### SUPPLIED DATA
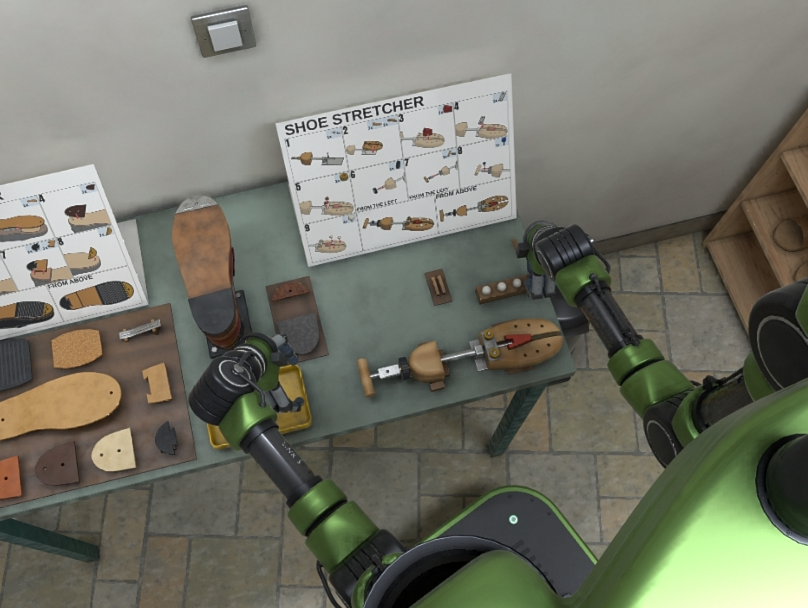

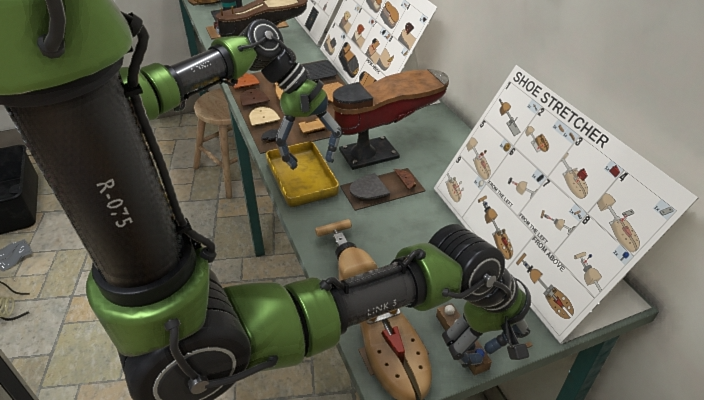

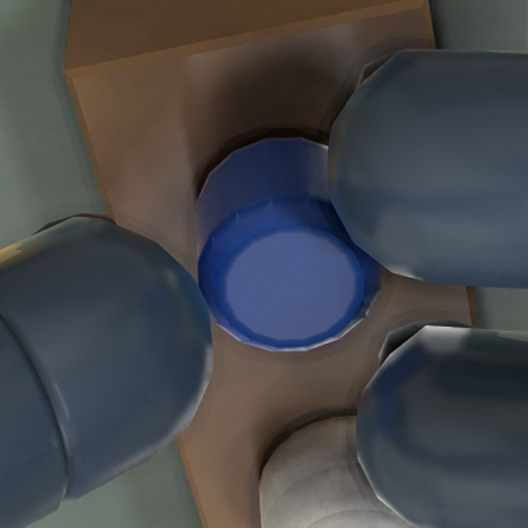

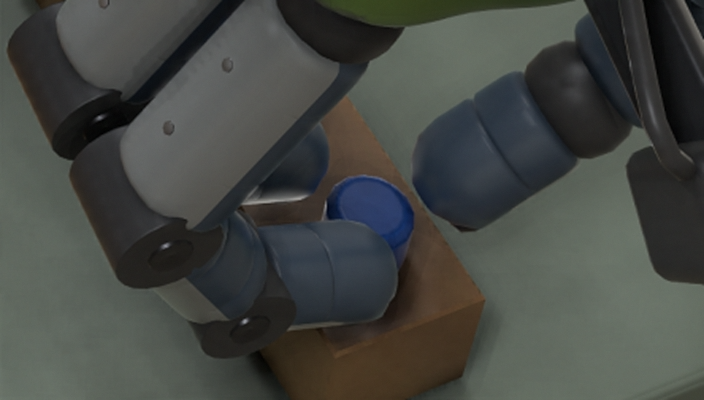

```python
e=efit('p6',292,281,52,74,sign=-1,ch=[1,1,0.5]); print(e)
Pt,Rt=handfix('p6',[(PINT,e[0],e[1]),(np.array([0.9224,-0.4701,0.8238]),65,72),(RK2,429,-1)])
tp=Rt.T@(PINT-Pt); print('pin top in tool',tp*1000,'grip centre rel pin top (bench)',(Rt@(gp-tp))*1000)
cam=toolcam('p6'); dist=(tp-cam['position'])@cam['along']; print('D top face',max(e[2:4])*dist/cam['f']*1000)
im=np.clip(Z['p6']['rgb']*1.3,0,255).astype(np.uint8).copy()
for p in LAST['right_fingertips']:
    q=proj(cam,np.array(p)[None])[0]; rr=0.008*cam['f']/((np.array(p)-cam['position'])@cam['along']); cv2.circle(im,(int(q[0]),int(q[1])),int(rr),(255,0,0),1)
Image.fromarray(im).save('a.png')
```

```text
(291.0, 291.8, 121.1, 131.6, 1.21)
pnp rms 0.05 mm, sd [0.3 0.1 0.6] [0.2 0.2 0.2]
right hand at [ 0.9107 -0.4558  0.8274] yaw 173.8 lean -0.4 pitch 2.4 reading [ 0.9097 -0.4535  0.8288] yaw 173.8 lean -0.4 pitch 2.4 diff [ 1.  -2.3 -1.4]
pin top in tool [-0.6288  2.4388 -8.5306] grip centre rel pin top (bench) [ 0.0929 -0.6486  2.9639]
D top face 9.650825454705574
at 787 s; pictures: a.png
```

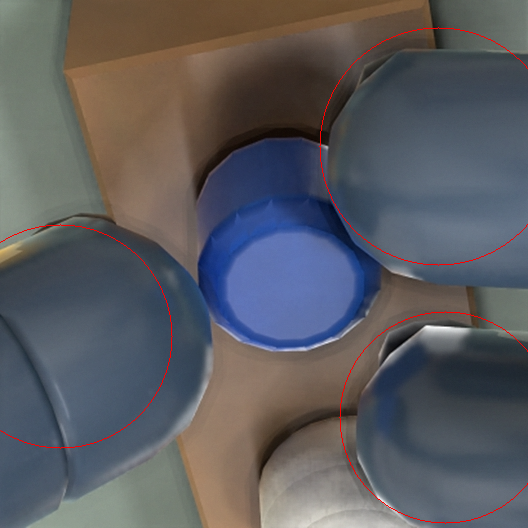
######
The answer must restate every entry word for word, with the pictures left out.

```python
e=efit('p6',292,281,52,74,sign=-1,ch=[1,1,0.5]); print(e)
Pt,Rt=handfix('p6',[(PINT,e[0],e[1]),(np.array([0.9224,-0.4701,0.8238]),65,72),(RK2,429,-1)])
tp=Rt.T@(PINT-Pt); print('pin top in tool',tp*1000,'grip centre rel pin top (bench)',(Rt@(gp-tp))*1000)
cam=toolcam('p6'); dist=(tp-cam['position'])@cam['along']; print('D top face',max(e[2:4])*dist/cam['f']*1000)
im=np.clip(Z['p6']['rgb']*1.3,0,255).astype(np.uint8).copy()
for p in LAST['right_fingertips']:
    q=proj(cam,np.array(p)[None])[0]; rr=0.008*cam['f']/((np.array(p)-cam['position'])@cam['along']); cv2.circle(im,(int(q[0]),int(q[1])),int(rr),(255,0,0),1)
Image.fromarray(im).save('a.png')
```

```text
(291.0, 291.8, 121.1, 131.6, 1.21)
pnp rms 0.05 mm, sd [0.3 0.1 0.6] [0.2 0.2 0.2]
right hand at [ 0.9107 -0.4558  0.8274] yaw 173.8 lean -0.4 pitch 2.4 reading [ 0.9097 -0.4535  0.8288] yaw 173.8 lean -0.4 pitch 2.4 diff [ 1.  -2.3 -1.4]
pin top in tool [-0.6288  2.4388 -8.5306] grip centre rel pin top (bench) [ 0.0929 -0.6486  2.9639]
D top face 9.650825454705574
at 787 s; pictures: a.png
```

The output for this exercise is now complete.